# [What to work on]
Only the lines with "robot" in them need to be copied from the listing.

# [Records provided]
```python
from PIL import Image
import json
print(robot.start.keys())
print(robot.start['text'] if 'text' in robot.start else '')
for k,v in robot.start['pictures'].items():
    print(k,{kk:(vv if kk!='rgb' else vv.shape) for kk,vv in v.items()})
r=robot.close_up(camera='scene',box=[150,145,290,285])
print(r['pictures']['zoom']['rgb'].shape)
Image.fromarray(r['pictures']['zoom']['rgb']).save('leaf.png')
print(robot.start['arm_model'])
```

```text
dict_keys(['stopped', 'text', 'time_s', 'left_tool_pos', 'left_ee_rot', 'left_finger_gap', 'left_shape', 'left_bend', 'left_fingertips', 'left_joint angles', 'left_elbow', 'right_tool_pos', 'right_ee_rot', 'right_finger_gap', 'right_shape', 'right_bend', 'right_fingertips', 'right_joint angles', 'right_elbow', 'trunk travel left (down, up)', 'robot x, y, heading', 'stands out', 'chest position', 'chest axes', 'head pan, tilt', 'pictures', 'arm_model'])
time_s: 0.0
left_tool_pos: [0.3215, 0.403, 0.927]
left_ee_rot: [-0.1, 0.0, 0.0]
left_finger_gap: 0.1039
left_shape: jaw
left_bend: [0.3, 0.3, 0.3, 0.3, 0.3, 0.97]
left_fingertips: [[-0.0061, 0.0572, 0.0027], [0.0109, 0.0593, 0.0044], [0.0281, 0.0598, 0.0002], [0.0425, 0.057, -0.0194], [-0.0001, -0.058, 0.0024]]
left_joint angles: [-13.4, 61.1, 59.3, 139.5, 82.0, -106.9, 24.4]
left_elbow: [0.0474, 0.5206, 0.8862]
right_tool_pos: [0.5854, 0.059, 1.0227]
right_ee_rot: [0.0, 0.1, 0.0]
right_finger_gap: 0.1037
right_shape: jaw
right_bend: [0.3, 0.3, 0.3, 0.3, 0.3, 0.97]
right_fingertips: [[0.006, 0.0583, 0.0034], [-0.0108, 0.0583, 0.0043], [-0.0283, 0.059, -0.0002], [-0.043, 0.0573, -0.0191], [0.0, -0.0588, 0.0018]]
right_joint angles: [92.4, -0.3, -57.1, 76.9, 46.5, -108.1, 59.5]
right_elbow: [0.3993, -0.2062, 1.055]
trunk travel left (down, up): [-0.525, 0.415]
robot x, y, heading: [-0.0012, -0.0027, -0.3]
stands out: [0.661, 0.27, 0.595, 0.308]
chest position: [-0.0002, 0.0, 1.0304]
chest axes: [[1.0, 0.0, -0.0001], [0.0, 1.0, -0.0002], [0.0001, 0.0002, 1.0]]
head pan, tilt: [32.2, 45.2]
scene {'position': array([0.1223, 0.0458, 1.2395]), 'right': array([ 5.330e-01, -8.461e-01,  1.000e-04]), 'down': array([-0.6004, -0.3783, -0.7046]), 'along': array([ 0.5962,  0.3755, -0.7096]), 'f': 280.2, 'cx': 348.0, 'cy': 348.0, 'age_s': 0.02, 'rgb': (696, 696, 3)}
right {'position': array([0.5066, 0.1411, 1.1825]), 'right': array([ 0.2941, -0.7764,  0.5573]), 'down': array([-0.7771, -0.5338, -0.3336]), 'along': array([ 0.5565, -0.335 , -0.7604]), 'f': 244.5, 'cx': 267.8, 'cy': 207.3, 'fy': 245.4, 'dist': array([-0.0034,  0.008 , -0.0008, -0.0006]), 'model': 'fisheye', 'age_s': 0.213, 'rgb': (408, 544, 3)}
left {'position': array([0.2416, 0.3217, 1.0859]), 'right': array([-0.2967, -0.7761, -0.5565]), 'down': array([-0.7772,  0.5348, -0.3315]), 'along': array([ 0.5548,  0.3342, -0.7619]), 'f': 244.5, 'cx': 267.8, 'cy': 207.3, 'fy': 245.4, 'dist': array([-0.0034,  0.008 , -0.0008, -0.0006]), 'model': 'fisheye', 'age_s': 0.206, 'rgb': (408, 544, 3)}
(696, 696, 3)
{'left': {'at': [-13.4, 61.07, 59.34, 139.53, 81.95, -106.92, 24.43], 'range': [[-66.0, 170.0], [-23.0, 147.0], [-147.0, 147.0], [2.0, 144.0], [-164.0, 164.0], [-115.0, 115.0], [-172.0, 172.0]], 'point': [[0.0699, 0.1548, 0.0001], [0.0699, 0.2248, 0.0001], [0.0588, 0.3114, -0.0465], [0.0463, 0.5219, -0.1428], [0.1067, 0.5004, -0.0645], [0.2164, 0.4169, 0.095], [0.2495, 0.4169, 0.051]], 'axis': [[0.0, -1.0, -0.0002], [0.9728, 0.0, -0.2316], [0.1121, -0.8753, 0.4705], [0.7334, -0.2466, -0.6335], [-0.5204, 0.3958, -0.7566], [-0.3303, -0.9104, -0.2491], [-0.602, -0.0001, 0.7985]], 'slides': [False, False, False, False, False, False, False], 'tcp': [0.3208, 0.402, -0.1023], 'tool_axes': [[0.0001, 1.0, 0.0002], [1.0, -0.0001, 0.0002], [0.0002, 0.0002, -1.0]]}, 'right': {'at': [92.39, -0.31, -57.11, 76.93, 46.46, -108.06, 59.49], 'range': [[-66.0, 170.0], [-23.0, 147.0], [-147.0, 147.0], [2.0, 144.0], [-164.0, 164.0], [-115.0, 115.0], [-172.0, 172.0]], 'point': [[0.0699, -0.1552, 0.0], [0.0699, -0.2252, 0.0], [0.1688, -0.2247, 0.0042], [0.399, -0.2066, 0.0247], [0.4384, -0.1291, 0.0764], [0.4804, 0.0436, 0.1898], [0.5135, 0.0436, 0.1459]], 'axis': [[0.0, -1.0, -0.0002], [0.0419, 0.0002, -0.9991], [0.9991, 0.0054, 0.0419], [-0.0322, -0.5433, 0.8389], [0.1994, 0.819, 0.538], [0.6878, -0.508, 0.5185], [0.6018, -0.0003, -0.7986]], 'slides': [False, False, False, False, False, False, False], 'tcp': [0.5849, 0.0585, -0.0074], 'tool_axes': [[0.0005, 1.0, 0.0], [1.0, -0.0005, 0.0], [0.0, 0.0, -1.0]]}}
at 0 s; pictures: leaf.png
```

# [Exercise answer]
print(robot.start.keys())
print(robot.start['text'] if 'text' in robot.start else '')
for k,v in robot.start['pictures'].items():
r=robot.close_up(camera='scene',box=[150,145,290,285])
print(robot.start['arm_model'])
dict_keys(['stopped', 'text', 'time_s', 'left_tool_pos', 'left_ee_rot', 'left_finger_gap', 'left_shape', 'left_bend', 'left_fingertips', 'left_joint angles', 'left_elbow', 'right_tool_pos', 'right_ee_rot', 'right_finger_gap', 'right_shape', 'right_bend', 'right_fingertips', 'right_joint angles', 'right_elbow', 'trunk travel left (down, up)', 'robot x, y, heading', 'stands out', 'chest position', 'chest axes', 'head pan, tilt', 'pictures', 'arm_model'])
robot x, y, heading: [-0.0012, -0.0027, -0.3]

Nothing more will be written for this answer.